What do you find at beaches? Definitely sand - and lot's of it.

This Instructable is designed to offer some inspiration in creating keepsakes for yourself or gifts to share with others when you have sand from a special beach. This is something my children and I have done with family and friends and it is always a popular activity and memento.

I want to note that it is against the law at some beaches to remove sand, so check the local regulations.

Supplies

Epoxy - many brands are available for this, I used Bob Smith Industries BSI-203 Mid-Cure Epoxy. It is about $12.00 and lasts a very long time for small projects like this.

Sand

Beach theme, or ocean life charms with a concave surface ( You can design on Tinkercad to 3D print a charm if you'd like!). I find charms on Etsy and local craft stores.

Waxed thread or hemp cording

Glue

Scissors

Gloves

Paper plate for work surface

Toothpicks

Coffee stirrer or craft stick

Step 1: Tinkercad Offers More Options!

If you can't find charms, or you want more options for customization, design something in Tinkercad! I made the sunglasses charm in a couple of minutes. The only thing you need to do is make sure you have a "well" that can hold the sand/epoxy mix. I have included the file of the sunglasses if you'd like a place to start. This would make an awesome keychain!

Step 2: Mix the Epoxy and Add Sand

Put on safety gloves and make sure you are in a well-ventilated area.

Use your paper plate as a mixing surface and squirt out equal amounts of the epoxy compounds on the plate. (I used about the size of a quarter of each ingredient for this project.) The epoxy has 2 different bottles of compound, that when mixed on a one-to-one ratio, make the epoxy. It does not have to be super precise. Just make sure you are set up in advance, because once you mix it, you have 15 minutes to use it before it cures, but in this application, it will become increasingly challenging to work with as you go along. I've had to mix new batches before, which is OK, because it uses such a small amount of your materials to give it another go.

Use a craft stick to mix the two ingredients together and start the chemical reaction. Then, sprinkle on some sand. Think of taking pinches and dusting the surface. You want more epoxy than sand. Then mix it all again.

Step 3: Place Your Sand/epoxy Mix Into the Charms

Using toothpicks, you can collect drops of the mix and drop into the charms. The consistency should be like honey. I used another toothpick to hold the charm in place while I gently moved around the mixture to fill the shell. The epoxy is awesome because it is self-leveling and ends with a shiny finish. Note, these charms can be unbalanced when the hollow side is up. Make sure the shell is positioned correctly so that the epoxy does not want to flow out of it. If needed you can use a toothpick to prop up the charm to make it level.

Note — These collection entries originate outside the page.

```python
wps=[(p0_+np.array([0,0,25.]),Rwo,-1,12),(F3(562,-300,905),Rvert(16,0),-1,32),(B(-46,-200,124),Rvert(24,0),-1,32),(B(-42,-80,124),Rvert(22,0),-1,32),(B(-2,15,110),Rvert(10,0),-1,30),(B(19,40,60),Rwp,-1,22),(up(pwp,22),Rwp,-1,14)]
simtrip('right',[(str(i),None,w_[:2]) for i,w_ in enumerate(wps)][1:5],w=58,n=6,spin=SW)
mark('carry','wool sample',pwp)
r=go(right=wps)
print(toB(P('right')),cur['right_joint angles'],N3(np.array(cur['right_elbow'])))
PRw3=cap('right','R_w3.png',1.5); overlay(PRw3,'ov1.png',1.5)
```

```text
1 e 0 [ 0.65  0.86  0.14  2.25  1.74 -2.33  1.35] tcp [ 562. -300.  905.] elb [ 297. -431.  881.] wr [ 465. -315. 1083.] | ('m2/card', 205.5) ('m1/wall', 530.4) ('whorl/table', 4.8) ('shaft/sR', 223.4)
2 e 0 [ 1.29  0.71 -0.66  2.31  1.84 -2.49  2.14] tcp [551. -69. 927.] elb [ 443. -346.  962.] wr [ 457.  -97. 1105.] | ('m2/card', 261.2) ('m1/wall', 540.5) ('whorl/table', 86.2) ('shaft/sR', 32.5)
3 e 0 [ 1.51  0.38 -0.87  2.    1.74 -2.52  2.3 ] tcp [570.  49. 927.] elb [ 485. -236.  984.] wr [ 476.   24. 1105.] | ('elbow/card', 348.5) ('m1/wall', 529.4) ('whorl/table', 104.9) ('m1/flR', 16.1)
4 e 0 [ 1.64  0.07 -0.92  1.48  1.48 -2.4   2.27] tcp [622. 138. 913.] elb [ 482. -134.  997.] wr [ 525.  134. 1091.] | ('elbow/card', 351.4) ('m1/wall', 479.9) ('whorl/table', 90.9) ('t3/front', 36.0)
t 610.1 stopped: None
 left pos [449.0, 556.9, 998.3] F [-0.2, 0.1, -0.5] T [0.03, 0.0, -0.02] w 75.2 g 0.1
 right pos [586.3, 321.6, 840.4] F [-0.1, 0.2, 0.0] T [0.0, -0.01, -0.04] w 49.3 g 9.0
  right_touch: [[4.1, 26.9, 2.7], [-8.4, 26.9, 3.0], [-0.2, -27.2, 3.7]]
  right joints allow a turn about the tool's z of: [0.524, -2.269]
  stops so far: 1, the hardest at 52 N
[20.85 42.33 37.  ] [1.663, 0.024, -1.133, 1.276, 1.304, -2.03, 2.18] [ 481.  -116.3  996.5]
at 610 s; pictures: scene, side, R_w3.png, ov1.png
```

Like more texture? While the starfish charm was still tacky, I sprinkled a little sand over the top. I like how it turned out.

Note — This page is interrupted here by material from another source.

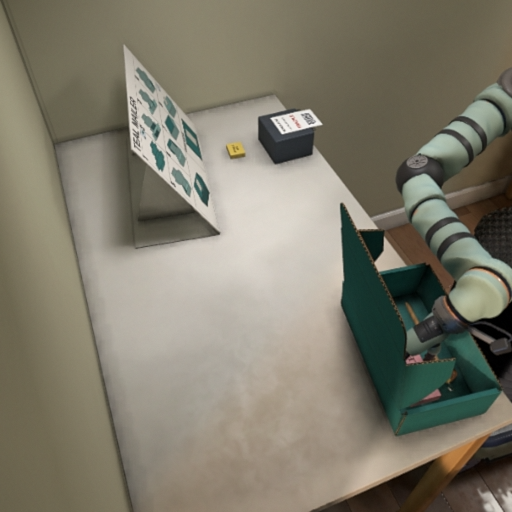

Although the charms harden in 15 minutes, you'll want to allow the charms to fully cure for about 3 hours before you begin to attach them. Handling too quickly can dull the shine.

Step 4: Make a Bracelet or Necklace With a Sliding Knot

Bracelets are very easy to make. For a charm with two attachment rings, this is a simple, popular style I've made many times. The cord I am using is waxed cotton cord that is 1mm thick. You can use almost any type of cord for this design, but just make sure you can fit it through the holes of the charm.

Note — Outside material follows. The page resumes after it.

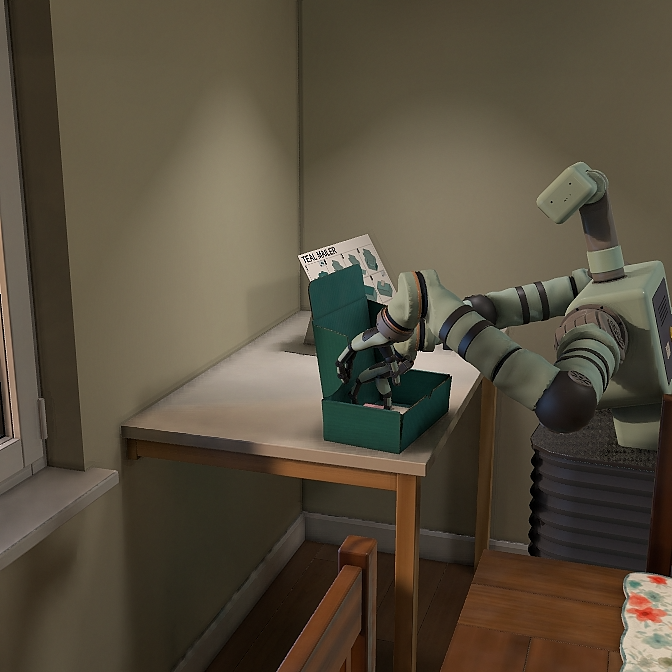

Bracelet: Cut 2 pieces of thread that are 18" long

So simple! Thread one end through the holes on each side of the charm. Bring it through half way and then tie both with a simple overhand knot. Follow one of the tutorials below to make an adjustable sliding knot.

Necklace: Cut 1 piece of thread 20" long

Thread one end through the hole of the charm. Bring it through half way and then tie both with a simple overhand knot. If you don't want it to be adjustable, just tie an overhand knot at the ends of the two threads, otherwise, follow one of the tutorials below to make an adjustable sliding knot.

Then, follow one of the two tutorials to make a sliding knot. I've done both and these folks explain it better than I could.

1). https://www.instructables.com/id/Reverse-Sliding-K...

2.

Of course, the charm could be attached to anything with a jump ring. (The dog? He's got a charm on his collar so he's got beach mojo even when he's not at the beach.) I've made keychains with an added personalized stamped charm with the beach name, too. Have fun!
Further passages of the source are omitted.